Your wife photos attached
For programmers, performing at least some system administration tasks is usually unavoidable. However, like most programmers, I hate dealing with the intricacies of keeping a server up and running properly.
So when my home mail server underwent a routine upgrade and stopped accepting logins, I ignored it for the time being. (The mail accounts it administered were way down on the priority list, which didn’t help in motivating a fix.)
Fast forward seven months. I finally got too fed up with the little warning icon in Mail alerting me to the fact that my authentication failed, and after three or four hours of digging I found the problem: a misconfiguration in
courier-authlib, which handled login information being passed through the postfix system.
Despite not being all the way back up to par, the system worked enough for me to finagle a login and start reading mail. So what do you find when you run a mail server accepting messages for seven months with nobody watching it and no spam filter?
- Over 300 spam messages, most of them designed to look as though someone had pictures of my nonexistent “wife” and was emailing me a sampler. How kind. (Other varieties included messages designed to look like business memos and the standard male-enhancement ads.)
- 30 or so order confirmations from Amazon. Apparently I had completed an order using this email address just before the login stopped working, and for whatever convoluted reason Amazon decided to send the same order confirmation repeatedly, once every half hour, for almost a day.

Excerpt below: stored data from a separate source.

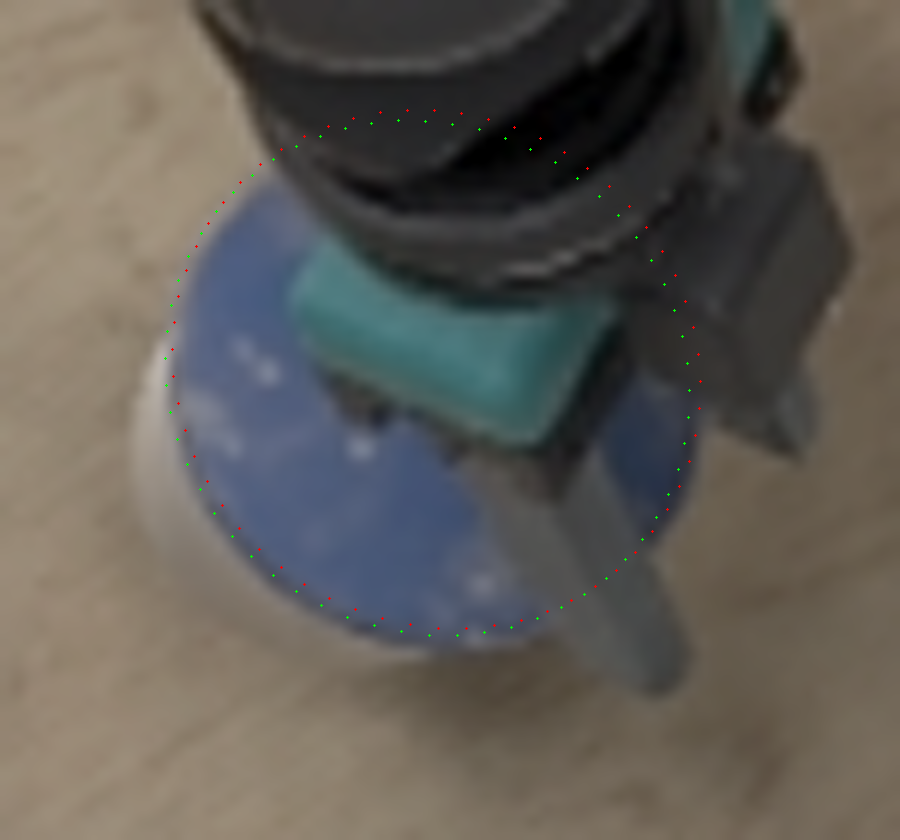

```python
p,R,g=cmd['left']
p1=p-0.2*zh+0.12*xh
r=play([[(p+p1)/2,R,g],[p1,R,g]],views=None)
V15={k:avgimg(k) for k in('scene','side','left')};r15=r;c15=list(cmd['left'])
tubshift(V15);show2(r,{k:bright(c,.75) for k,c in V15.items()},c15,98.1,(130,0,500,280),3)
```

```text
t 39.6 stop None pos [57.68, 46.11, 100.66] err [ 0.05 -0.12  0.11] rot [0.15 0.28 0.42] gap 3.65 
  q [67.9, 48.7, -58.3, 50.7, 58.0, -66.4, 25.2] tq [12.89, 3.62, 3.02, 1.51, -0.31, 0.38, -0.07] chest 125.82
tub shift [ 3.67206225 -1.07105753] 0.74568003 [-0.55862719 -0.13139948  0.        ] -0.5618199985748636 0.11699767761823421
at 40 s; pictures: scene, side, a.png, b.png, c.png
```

- One sudoers warning about a failed elevation attempt from back in October. (I mistyped a password.)
- 224 daily cron notifications from various subsystems on the server.

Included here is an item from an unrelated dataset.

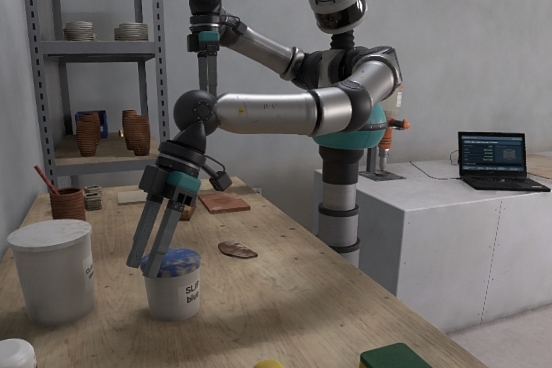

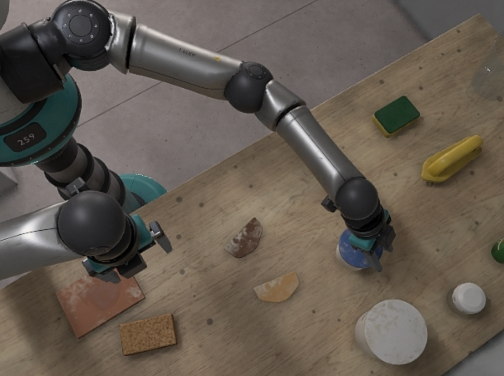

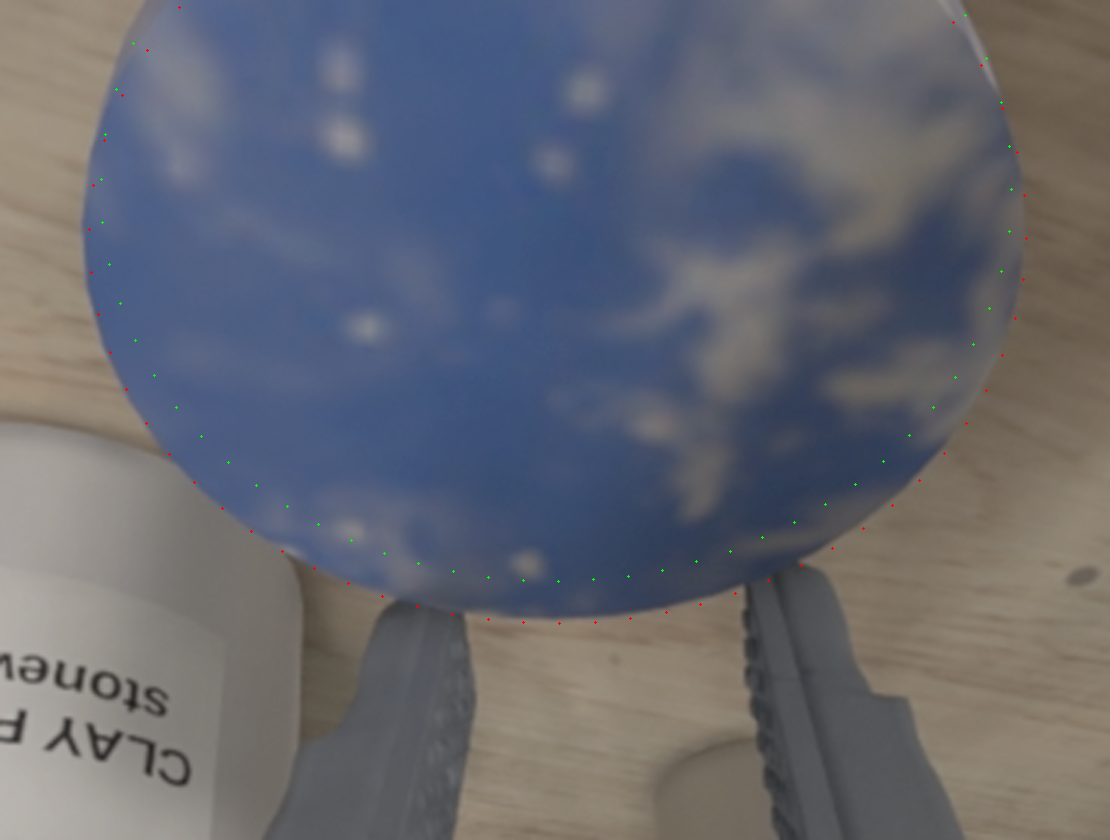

- Six messages from the various -announce mailing lists that account was following.
- One notification from this very WordPress system about a pending comment - I approved the comment about three weeks later because I had never seen the notification (sorry Will!).
Now the task is to clean up the garbage emails and decide what to do about the rest. And while I’m at it: does anyone have a recommendation for a Postfix-compatible spam filter?